To paraphrase our pastor, one of the prime missions of any Christian is to battle the effects of the Fall — in other words to seek justice, love mercy, and walk humbly. This battle takes many forms — from the small things like a hot casserole for the hurting family to the big things like laying down your life to defend your nation and community from profound evil. It is our family’s purpose to fight this fight on as many fronts as we can, while we can. We cannot predict or guarantee any of our efforts will enjoy any earthly success, but the duty remains nonetheless. We work for success and hope and pray that we see success, yet it is for us to take joy in the race regardless of the earthly outcome.

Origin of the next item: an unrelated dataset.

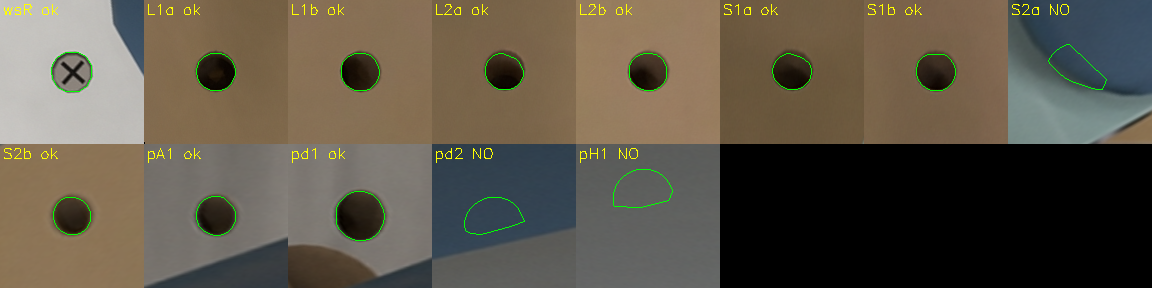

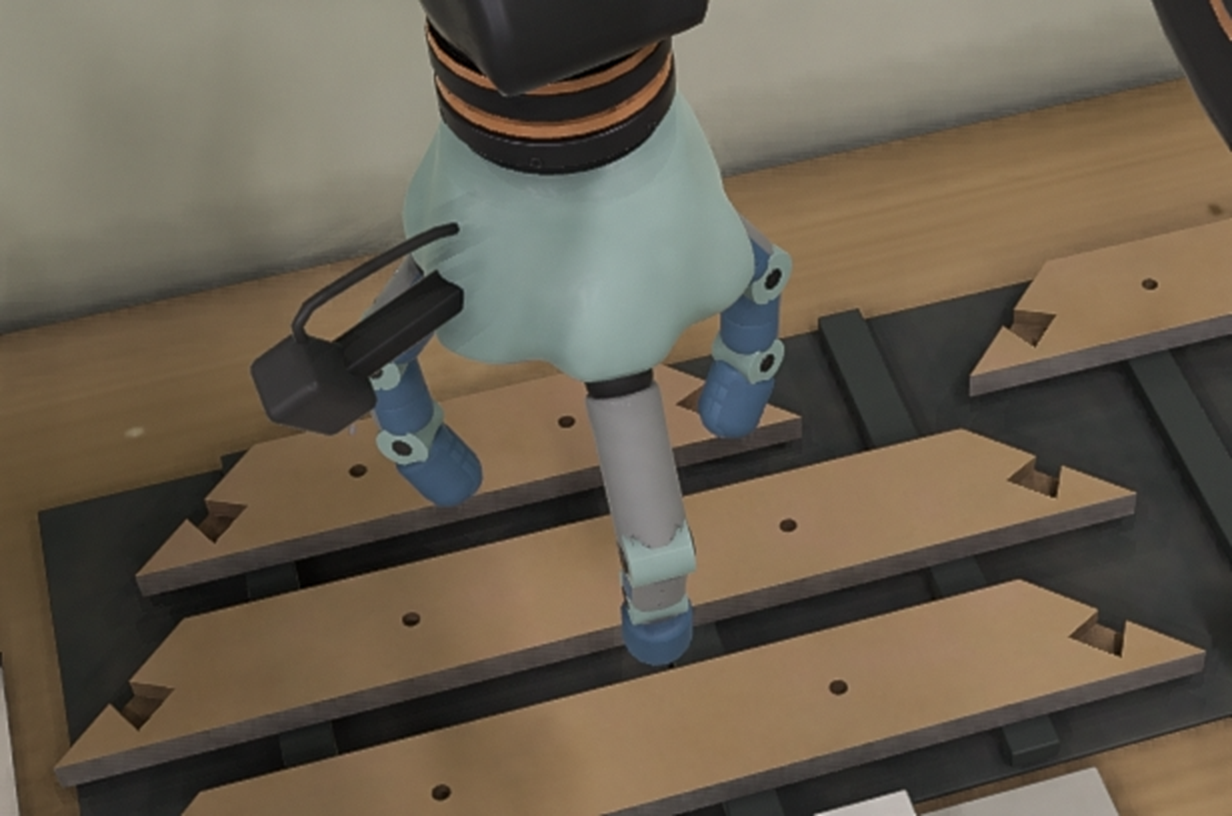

While Mitt Romney did not win, God blessed our efforts in profound and unexpected ways. First, it brought us innumerable — and hopefully lifelong — friendships, both evangelical and LDS. There are few things that bond one person to another more than life together in the proverbial foxhole (the bond from actual foxholes is deeper), and we worked together, prayed together, hoped together, and — ultimately — shed tears together. Words can’t describe our gratitude for the friendships that were created and strengthened during this journey.
Second, we played a small part in jump-starting a new and fruitful evangelical-LDS dialogue. I don’t want to overstate our role here — after all, I think we were ultimately a footnote to a footnote to a footnote to history (on a good day) — but to help link men and women of different faith traditions in common cause for virtuous ends was a true gift. As an amateur (very amateur) student of history, I realize no truly meaningful social movement is born out of just one community, and the great causes — like defending and protecting unborn life — are going to require great coalitions.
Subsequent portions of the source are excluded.